C’est la gauche qui a voulu cette loi. Et c’est la droite qui, deux ans durant, en a retardé l’adoption au Sénat. Alors je vous le dis comme je l’ai dit à La Réunion, en Martinique et en Guadeloupe : cette histoire doit être enseignée et transmise à tous les écoliers de France car elle est nécessaire pour comprendre ce qui nous a faits, ce que nous sommes et ce qui, dans la mémoire collective et dans les consciences individuelles, continue à agir. J’en profite pour répondre clairement à la question du Comité Marche du 23 mai 1998, que m’a posée Serge Romana. Comme vous le savez, sur la proposition du Comité de personnalités pour la mémoire de l’esclavage, créé par la gauche qui en avait confié la présidence à Maryse Condé, le Président de la République a retenu la date du 10 mai comme date de commémoration officielle.
Le Comité Marche du 23 mai ne demande pas qu’on revienne sur cette décision et cela est sage. Il souhaite en revanche qu’un jour soit plus spécifiquement consacré à la « mémoire des victimes » et que cette journée du souvenir soit, elle aussi, inscrite au calendrier de la République. Pourquoi le 23 mai ? Parce que, le 23 mai 1848, c’est la révolte des esclaves martiniquais qui obligea à abolir l’esclavage sans attendre l’arrivée du décret. Parce que le 23 mai 1998 eut lieu la première marche, dans l’Hexagone, en mémoire des victimes.

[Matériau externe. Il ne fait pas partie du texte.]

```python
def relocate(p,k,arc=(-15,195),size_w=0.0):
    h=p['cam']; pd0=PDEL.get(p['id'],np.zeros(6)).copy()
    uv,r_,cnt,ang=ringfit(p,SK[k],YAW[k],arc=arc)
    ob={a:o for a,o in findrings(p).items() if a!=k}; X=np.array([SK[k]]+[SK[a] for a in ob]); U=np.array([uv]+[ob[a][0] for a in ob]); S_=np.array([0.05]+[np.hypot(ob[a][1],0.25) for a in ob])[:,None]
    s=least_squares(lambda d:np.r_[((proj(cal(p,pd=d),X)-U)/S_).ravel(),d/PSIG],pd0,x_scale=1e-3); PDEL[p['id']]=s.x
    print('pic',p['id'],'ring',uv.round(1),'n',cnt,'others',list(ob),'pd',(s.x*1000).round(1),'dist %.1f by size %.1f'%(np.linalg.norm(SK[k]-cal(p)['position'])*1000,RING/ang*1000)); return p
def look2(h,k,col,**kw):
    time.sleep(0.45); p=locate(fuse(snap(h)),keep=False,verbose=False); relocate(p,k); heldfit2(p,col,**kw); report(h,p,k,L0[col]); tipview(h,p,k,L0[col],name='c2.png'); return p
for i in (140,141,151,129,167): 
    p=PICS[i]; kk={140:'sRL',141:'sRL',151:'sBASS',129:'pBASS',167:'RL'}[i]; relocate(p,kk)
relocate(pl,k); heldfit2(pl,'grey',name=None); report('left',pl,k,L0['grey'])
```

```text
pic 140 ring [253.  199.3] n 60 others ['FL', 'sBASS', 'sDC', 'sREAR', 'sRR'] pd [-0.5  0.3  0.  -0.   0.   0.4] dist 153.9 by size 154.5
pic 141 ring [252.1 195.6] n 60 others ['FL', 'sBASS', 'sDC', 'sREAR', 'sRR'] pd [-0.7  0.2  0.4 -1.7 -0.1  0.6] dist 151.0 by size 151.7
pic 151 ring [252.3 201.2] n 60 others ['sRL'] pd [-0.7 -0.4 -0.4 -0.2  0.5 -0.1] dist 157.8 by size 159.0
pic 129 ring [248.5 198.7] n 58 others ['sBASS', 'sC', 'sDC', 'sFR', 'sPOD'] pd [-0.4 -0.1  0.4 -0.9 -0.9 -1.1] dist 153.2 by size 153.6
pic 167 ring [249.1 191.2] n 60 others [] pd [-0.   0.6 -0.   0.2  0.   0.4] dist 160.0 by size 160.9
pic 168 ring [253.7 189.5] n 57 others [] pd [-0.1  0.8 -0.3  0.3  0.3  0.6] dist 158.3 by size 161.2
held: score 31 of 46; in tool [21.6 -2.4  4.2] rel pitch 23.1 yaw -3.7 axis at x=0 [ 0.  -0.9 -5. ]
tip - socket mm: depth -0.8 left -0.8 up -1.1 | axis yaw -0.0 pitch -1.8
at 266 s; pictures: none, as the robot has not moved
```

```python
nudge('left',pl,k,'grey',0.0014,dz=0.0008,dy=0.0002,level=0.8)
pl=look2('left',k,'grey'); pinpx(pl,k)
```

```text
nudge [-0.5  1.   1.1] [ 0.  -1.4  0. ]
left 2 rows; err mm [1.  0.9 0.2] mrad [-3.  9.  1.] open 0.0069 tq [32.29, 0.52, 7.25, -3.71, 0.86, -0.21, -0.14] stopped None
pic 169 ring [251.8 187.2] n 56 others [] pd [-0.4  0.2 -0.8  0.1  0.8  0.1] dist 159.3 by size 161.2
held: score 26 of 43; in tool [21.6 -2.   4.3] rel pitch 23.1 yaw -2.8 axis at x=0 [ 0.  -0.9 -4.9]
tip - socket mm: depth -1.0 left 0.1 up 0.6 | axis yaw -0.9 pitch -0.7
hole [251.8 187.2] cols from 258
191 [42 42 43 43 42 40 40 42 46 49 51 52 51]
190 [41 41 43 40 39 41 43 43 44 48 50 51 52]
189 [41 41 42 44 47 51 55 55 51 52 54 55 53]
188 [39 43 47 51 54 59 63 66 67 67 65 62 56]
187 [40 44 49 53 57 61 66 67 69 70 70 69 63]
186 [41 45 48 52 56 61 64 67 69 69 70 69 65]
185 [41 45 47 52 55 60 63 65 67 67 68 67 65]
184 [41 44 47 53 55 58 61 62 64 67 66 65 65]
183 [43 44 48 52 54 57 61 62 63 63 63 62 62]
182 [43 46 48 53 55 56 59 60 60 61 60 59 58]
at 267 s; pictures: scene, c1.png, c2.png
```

Et parce que c’est le 23 mai que fut promulguée au journal offciel la loi de 2001. Je comprends les raisons de cette proposition qui n’est pas concurrente mais complémentaire des initiatives qui doivent être développées dans tout le pays à l’occasion de la journée du 10 mai. Elle ne s’oppose pas non plus aux dates retenues dans chaque territoire d’outre-mer. J’en prends ici l’engagement : le 23 mai sera également inscrit au calendrier de la République. Je demanderai au Comité pour la mémoire de l’esclavage de piloter une consultation des associations – c’est aussi cela la démocratie participative – afin de préciser la meilleure manière d’organiser, avec celles et ceux qui en ont porté le projet, cette journée du souvenir". ), Ségolène Royal a abordé la question de l’esclavage.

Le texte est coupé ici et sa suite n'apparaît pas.